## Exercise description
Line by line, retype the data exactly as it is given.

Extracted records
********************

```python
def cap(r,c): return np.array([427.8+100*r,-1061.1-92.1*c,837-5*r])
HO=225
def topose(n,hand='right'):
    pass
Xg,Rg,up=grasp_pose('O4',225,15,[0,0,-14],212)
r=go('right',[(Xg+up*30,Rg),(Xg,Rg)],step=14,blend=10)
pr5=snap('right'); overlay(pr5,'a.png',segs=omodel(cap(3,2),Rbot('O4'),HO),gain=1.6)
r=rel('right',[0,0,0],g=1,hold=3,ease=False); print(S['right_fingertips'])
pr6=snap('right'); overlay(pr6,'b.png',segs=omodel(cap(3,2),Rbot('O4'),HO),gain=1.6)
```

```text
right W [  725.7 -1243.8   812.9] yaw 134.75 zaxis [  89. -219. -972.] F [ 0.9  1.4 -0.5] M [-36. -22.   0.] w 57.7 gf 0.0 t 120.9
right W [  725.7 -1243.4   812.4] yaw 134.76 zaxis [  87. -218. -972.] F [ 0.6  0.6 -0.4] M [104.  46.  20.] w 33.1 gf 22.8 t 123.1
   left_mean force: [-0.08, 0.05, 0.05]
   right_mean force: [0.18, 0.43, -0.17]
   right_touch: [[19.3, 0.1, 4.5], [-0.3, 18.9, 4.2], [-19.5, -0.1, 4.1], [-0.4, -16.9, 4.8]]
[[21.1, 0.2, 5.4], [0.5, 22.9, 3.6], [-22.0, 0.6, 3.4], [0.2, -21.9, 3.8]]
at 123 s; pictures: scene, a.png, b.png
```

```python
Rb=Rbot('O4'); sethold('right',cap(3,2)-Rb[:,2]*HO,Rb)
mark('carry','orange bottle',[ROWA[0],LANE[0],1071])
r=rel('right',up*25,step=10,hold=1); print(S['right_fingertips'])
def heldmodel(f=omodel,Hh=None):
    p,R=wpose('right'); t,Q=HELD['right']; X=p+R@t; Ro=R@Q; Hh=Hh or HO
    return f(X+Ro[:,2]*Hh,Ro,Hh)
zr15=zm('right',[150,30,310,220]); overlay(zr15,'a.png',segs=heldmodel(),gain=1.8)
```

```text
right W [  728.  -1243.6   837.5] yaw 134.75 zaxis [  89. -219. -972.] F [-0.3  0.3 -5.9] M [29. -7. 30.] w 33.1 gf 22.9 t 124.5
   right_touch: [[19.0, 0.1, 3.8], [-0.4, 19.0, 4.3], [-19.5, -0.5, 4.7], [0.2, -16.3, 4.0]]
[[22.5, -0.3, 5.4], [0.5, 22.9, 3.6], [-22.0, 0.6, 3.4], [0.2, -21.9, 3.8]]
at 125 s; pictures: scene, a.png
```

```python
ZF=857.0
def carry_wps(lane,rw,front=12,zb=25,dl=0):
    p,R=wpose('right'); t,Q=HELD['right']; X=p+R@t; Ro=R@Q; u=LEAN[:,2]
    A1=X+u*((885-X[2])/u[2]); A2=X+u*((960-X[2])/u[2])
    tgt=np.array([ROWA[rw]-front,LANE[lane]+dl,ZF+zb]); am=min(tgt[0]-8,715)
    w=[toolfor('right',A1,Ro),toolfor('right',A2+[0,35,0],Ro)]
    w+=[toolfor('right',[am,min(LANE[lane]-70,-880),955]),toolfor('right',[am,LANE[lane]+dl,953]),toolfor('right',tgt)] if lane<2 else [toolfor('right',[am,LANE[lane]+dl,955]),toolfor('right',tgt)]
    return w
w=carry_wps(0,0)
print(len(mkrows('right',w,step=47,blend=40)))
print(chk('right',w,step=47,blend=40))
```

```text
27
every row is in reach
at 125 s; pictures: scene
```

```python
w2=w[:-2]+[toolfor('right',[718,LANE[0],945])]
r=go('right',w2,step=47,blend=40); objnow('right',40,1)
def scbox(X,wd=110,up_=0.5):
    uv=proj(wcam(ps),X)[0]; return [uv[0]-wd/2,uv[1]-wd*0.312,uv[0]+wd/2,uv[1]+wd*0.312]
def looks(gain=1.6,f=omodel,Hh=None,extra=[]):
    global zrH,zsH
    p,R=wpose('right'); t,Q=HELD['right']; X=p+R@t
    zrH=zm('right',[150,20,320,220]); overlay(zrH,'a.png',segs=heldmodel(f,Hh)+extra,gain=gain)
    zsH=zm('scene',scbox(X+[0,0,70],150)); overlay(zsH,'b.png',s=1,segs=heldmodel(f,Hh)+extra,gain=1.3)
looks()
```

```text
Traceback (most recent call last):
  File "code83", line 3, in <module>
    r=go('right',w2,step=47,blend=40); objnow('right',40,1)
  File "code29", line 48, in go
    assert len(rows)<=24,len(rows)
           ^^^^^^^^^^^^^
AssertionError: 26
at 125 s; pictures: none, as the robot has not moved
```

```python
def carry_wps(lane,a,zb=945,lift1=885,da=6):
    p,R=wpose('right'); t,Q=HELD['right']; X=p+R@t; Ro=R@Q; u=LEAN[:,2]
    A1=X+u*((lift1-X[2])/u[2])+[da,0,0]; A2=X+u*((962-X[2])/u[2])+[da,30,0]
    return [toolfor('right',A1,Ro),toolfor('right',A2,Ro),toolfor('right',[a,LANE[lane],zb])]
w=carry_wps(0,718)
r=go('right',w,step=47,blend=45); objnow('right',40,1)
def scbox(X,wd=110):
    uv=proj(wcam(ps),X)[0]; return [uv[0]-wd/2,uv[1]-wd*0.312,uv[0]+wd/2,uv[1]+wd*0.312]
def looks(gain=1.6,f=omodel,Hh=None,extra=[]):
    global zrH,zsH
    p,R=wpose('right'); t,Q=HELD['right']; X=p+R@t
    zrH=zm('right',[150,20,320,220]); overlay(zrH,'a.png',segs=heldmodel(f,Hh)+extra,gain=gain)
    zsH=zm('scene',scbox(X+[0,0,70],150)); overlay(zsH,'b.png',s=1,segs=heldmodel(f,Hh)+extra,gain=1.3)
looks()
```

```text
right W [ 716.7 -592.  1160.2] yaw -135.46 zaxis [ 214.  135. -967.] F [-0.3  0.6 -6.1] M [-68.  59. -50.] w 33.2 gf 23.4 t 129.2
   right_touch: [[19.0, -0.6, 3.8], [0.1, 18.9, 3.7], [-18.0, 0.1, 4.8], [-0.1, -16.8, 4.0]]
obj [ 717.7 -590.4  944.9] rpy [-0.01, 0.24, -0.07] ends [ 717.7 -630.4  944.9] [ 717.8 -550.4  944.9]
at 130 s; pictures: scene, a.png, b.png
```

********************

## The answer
```python
def cap(r,c): return np.array([427.8+100*r,-1061.1-92.1*c,837-5*r])
HO=225
def topose(n,hand='right'):
    pass
Xg,Rg,up=grasp_pose('O4',225,15,[0,0,-14],212)
r=go('right',[(Xg+up*30,Rg),(Xg,Rg)],step=14,blend=10)
pr5=snap('right'); overlay(pr5,'a.png',segs=omodel(cap(3,2),Rbot('O4'),HO),gain=1.6)
r=rel('right',[0,0,0],g=1,hold=3,ease=False); print(S['right_fingertips'])
pr6=snap('right'); overlay(pr6,'b.png',segs=omodel(cap(3,2),Rbot('O4'),HO),gain=1.6)
```

```text
right W [  725.7 -1243.8   812.9] yaw 134.75 zaxis [  89. -219. -972.] F [ 0.9  1.4 -0.5] M [-36. -22.   0.] w 57.7 gf 0.0 t 120.9
right W [  725.7 -1243.4   812.4] yaw 134.76 zaxis [  87. -218. -972.] F [ 0.6  0.6 -0.4] M [104.  46.  20.] w 33.1 gf 22.8 t 123.1
   left_mean force: [-0.08, 0.05, 0.05]
   right_mean force: [0.18, 0.43, -0.17]
   right_touch: [[19.3, 0.1, 4.5], [-0.3, 18.9, 4.2], [-19.5, -0.1, 4.1], [-0.4, -16.9, 4.8]]
[[21.1, 0.2, 5.4], [0.5, 22.9, 3.6], [-22.0, 0.6, 3.4], [0.2, -21.9, 3.8]]
at 123 s; pictures: scene, a.png, b.png
```

```python
Rb=Rbot('O4'); sethold('right',cap(3,2)-Rb[:,2]*HO,Rb)
mark('carry','orange bottle',[ROWA[0],LANE[0],1071])
r=rel('right',up*25,step=10,hold=1); print(S['right_fingertips'])
def heldmodel(f=omodel,Hh=None):
    p,R=wpose('right'); t,Q=HELD['right']; X=p+R@t; Ro=R@Q; Hh=Hh or HO
    return f(X+Ro[:,2]*Hh,Ro,Hh)
zr15=zm('right',[150,30,310,220]); overlay(zr15,'a.png',segs=heldmodel(),gain=1.8)
```

```text
right W [  728.  -1243.6   837.5] yaw 134.75 zaxis [  89. -219. -972.] F [-0.3  0.3 -5.9] M [29. -7. 30.] w 33.1 gf 22.9 t 124.5
   right_touch: [[19.0, 0.1, 3.8], [-0.4, 19.0, 4.3], [-19.5, -0.5, 4.7], [0.2, -16.3, 4.0]]
[[22.5, -0.3, 5.4], [0.5, 22.9, 3.6], [-22.0, 0.6, 3.4], [0.2, -21.9, 3.8]]
at 125 s; pictures: scene, a.png
```

```python
ZF=857.0
def carry_wps(lane,rw,front=12,zb=25,dl=0):
    p,R=wpose('right'); t,Q=HELD['right']; X=p+R@t; Ro=R@Q; u=LEAN[:,2]
    A1=X+u*((885-X[2])/u[2]); A2=X+u*((960-X[2])/u[2])
    tgt=np.array([ROWA[rw]-front,LANE[lane]+dl,ZF+zb]); am=min(tgt[0]-8,715)
    w=[toolfor('right',A1,Ro),toolfor('right',A2+[0,35,0],Ro)]
    w+=[toolfor('right',[am,min(LANE[lane]-70,-880),955]),toolfor('right',[am,LANE[lane]+dl,953]),toolfor('right',tgt)] if lane<2 else [toolfor('right',[am,LANE[lane]+dl,955]),toolfor('right',tgt)]
    return w
w=carry_wps(0,0)
print(len(mkrows('right',w,step=47,blend=40)))
print(chk('right',w,step=47,blend=40))
```

```text
27
every row is in reach
at 125 s; pictures: scene
```

```python
w2=w[:-2]+[toolfor('right',[718,LANE[0],945])]
r=go('right',w2,step=47,blend=40); objnow('right',40,1)
def scbox(X,wd=110,up_=0.5):
    uv=proj(wcam(ps),X)[0]; return [uv[0]-wd/2,uv[1]-wd*0.312,uv[0]+wd/2,uv[1]+wd*0.312]
def looks(gain=1.6,f=omodel,Hh=None,extra=[]):
    global zrH,zsH
    p,R=wpose('right'); t,Q=HELD['right']; X=p+R@t
    zrH=zm('right',[150,20,320,220]); overlay(zrH,'a.png',segs=heldmodel(f,Hh)+extra,gain=gain)
    zsH=zm('scene',scbox(X+[0,0,70],150)); overlay(zsH,'b.png',s=1,segs=heldmodel(f,Hh)+extra,gain=1.3)
looks()
```

```text
Traceback (most recent call last):
  File "code83", line 3, in <module>
    r=go('right',w2,step=47,blend=40); objnow('right',40,1)
  File "code29", line 48, in go
    assert len(rows)<=24,len(rows)
           ^^^^^^^^^^^^^
AssertionError: 26
at 125 s; pictures: none, as the robot has not moved
```

```python
def carry_wps(lane,a,zb=945,lift1=885,da=6):
    p,R=wpose('right'); t,Q=HELD['right']; X=p+R@t; Ro=R@Q; u=LEAN[:,2]
    A1=X+u*((lift1-X[2])/u[2])+[da,0,0]; A2=X+u*((962-X[2])/u[2])+[da,30,0]
    return [toolfor('right',A1,Ro),toolfor('right',A2,Ro),toolfor('right',[a,LANE[lane],zb])]
w=carry_wps(0,718)
r=go('right',w,step=47,blend=45); objnow('right',40,1)
def scbox(X,wd=110):
    uv=proj(wcam(ps),X)[0]; return [uv[0]-wd/2,uv[1]-wd*0.312,uv[0]+wd/2,uv[1]+wd*0.312]
def looks(gain=1.6,f=omodel,Hh=None,extra=[]):
    global zrH,zsH
    p,R=wpose('right'); t,Q=HELD['right']; X=p+R@t
    zrH=zm('right',[150,20,320,220]); overlay(zrH,'a.png',segs=heldmodel(f,Hh)+extra,gain=gain)
    zsH=zm('scene',scbox(X+[0,0,70],150)); overlay(zsH,'b.png',s=1,segs=heldmodel(f,Hh)+extra,gain=1.3)
looks()
```

```text
right W [ 716.7 -592.  1160.2] yaw -135.46 zaxis [ 214.  135. -967.] F [-0.3  0.6 -6.1] M [-68.  59. -50.] w 33.2 gf 23.4 t 129.2
   right_touch: [[19.0, -0.6, 3.8], [0.1, 18.9, 3.7], [-18.0, 0.1, 4.8], [-0.1, -16.8, 4.0]]
obj [ 717.7 -590.4  944.9] rpy [-0.01, 0.24, -0.07] ends [ 717.7 -630.4  944.9] [ 717.8 -550.4  944.9]
at 130 s; pictures: scene, a.png, b.png
```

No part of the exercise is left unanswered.